HIPAA: TAFC’s complaints

ps balaban

Medical professor Carey Balaban raises HIPAA-related research issues at Senate Council.

ps balaban Though Pitt administrators dispute both the survey’s methodologies and its findings, the University Senate’s tenure and academic freedom committee (TAFC) concluded after surveying other research universities that restrictions placed by Pitt’s Institutional Review Board (IRB) on research involving human subjects here are:

  • Overly strict.
  • Inconsistent with local and national standards.
  • Interfering with faculty members’ ability to conduct research, so much so that it infringes on faculty’s academic freedom.

The Senate committee alleged that Pitt’s IRB forbids waivers of the HIPAA requirement of written informed consent/authorization for retrospective studies involving the recording of identifiable health information. According to TAFC, this has forced researchers to use what HIPAA calls an “honest broker” — someone with legitimate access to medical records who can remove details that would identify individual patients. “This makes retrospective chart reviews expensive (and therefore, beyond the purview of medical students, residents, fellows and unfunded junior faculty),” TAFC wrote.

But Randy Juhl, vice chancellor for research conduct and compliance, said Pitt’s IRB does grant waivers of HIPAA’s written informed consent rule when research proposals meet certain criteria such as: the research involves only minimal risk, the waiver will not adversely affect subjects’ rights and welfare, and the research could not be practically carried out without the waiver.
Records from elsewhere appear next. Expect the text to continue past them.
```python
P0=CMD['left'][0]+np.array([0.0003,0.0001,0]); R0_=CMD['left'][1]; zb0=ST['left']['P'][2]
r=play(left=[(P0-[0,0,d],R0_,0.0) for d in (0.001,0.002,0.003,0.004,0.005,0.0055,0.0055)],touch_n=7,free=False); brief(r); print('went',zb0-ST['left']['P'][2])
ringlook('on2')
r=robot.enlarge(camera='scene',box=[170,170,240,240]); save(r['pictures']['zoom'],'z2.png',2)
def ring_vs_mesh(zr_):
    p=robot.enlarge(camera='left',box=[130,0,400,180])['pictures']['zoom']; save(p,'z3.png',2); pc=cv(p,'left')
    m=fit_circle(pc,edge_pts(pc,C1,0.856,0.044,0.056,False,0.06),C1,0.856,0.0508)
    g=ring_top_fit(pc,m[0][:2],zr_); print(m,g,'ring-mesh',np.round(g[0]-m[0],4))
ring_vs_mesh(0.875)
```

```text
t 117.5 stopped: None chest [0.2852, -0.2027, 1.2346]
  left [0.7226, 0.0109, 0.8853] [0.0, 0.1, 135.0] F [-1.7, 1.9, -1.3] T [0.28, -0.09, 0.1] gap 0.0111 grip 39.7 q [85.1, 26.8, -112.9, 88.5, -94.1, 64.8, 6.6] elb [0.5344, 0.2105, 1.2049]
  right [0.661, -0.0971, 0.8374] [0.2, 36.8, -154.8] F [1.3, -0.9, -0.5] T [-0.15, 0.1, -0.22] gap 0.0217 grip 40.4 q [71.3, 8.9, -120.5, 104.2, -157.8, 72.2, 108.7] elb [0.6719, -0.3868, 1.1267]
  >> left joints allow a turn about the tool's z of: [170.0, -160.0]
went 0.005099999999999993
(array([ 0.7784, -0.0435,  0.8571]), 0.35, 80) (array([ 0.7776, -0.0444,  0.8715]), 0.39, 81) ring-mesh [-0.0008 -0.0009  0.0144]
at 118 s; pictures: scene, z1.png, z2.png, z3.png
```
In this respect, Juhl said — contrary to TAFC’s conclusion — the Pitt IRB’s policy on HIPAA waivers is similar to those of IRBs at the six peer institutions surveyed by the committee: Johns Hopkins, Harvard Medical School Children’s Hospital, Children’s Hospital of Pennsylvania, Emory Medical Center, Duke University Medical Center and the University of Cincinnati.

Juhl added that Pitt, unlike most other universities, maintains an electronic records system that can strip out patient identifiers from retrospective data. “So, if you have patients who were treated here five or 15 or 20 years ago and you can’t find them to ask permission to use their patient data, even if you wanted to, it’s within the law using this system to remove any identifiable information and just throw their data in with everybody else’s,” the vice chancellor said.

He complained that TAFC did not share its survey results with him or anyone else from Pitt’s IRB before going to Faculty Assembly with a resolution criticizing the board’s policies. “No one invited an IRB representative to Faculty Assembly to discuss these issues. We found out about all of this after the fact, and that to me is distressing,” Juhl said. “To balance that, I was very pleased with the collegial tone that was struck by Professor Balaban at Senate Council.”